1 First, the Winter    
 



It is said, "Without knowing winter in Atsuta, one is unable to understand the true Atsuta," so first of all, we will begin by writing about the winter. Of course, actual conditions cannot be known only by reading this page, but the reader can surely receive a sense of the experience of winter Atsuta.

Please imagine if you can, reader: riding a strong wind, like an enormous snowmaking machine working from the Sea of Japan the falling snow completely wipes out the field of vision. Students go up the last treacherous slope to school, twisting and devising the body so that the snowstorm may be received as indirectly as possible (do not misunderstand -- this does not occur every day). Being trained by the most severe teacher at Atsuta Junior High School, namely the great outdoors, students learn fortitude, cherish a warm heart and grow physically.

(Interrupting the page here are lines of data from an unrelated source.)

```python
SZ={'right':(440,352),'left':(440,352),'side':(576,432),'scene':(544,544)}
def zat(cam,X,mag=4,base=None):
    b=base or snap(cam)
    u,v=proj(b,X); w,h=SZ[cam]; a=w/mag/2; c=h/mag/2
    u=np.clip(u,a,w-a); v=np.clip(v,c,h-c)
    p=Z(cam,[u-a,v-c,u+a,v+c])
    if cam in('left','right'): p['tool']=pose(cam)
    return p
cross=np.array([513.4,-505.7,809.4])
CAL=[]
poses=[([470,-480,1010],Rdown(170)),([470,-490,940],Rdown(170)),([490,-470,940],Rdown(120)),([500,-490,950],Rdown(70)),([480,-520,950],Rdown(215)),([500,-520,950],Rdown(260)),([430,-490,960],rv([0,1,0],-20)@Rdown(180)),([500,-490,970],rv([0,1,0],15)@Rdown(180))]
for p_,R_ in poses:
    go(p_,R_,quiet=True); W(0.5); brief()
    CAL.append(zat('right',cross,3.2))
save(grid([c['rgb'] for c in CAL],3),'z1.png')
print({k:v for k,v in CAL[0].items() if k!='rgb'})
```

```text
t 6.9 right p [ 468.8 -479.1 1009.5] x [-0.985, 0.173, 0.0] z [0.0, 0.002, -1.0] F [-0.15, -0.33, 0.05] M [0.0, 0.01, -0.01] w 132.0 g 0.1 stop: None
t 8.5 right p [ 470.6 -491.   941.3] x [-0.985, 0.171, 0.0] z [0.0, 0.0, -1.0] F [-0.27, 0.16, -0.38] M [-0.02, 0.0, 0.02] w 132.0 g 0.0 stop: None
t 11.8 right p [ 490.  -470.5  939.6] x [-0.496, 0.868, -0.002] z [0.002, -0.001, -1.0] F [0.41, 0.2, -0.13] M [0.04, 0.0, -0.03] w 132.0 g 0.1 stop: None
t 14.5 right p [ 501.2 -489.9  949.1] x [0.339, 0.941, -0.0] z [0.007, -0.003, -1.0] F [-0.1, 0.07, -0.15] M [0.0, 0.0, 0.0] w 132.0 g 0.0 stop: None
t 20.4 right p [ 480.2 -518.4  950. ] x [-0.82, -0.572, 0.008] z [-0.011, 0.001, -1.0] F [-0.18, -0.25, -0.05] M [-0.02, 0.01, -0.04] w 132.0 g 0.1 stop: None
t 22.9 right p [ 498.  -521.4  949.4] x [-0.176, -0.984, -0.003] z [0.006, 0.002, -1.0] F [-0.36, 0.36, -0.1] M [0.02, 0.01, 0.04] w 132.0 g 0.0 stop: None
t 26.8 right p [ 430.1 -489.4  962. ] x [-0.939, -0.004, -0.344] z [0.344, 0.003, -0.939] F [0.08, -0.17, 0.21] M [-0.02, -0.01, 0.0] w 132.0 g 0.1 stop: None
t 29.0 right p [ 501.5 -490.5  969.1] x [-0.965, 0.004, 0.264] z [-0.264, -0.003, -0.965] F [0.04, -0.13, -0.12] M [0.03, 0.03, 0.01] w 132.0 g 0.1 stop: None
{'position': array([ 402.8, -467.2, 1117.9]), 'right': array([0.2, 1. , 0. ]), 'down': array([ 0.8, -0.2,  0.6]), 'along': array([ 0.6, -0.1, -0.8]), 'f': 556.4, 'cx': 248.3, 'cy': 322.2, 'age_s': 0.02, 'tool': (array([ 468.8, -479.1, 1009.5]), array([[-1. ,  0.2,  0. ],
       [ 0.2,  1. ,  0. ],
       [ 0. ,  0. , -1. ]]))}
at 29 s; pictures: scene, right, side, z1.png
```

In the very act of overcoming such severe winter, a feeling of tranquility can emerge from nature.

   

Winter at Atsuta Junior High School on the Sea of Japan
The Winter Sports Festival - Making a snow figure
 
 
    2 The “Wriggling” Spring    
 



The Chinese character for "ugomeku" (wriggling) is very suggestive, as are similar meaning words written in the phonetic syllabary katakana. Both aptly describe the spring in Atsuta. Pillbugs in houses are described as “mozomozo.” (Although some people may be put off by them, at this school there are many girl students who throw them in the trash with their bare hands!) In the mountains, the noise made by people's hands rustling through bamboo grass looking for mountain vegetables is “gosogoso.” The bustling crowds of people who come to the morning market by the harbor to buy fresh fish and shellfish are “zorozoro.”
If one goes a short way up the mountain path opposite the school the outdoors become enlivened when the dogtooth violet blooms over the whole surface of the hills. Along with this, Atsuta students undertake the preparation of flower beds or planters. First the seed of a flower is raised to a seedling then the seedling is transplanted to a pot.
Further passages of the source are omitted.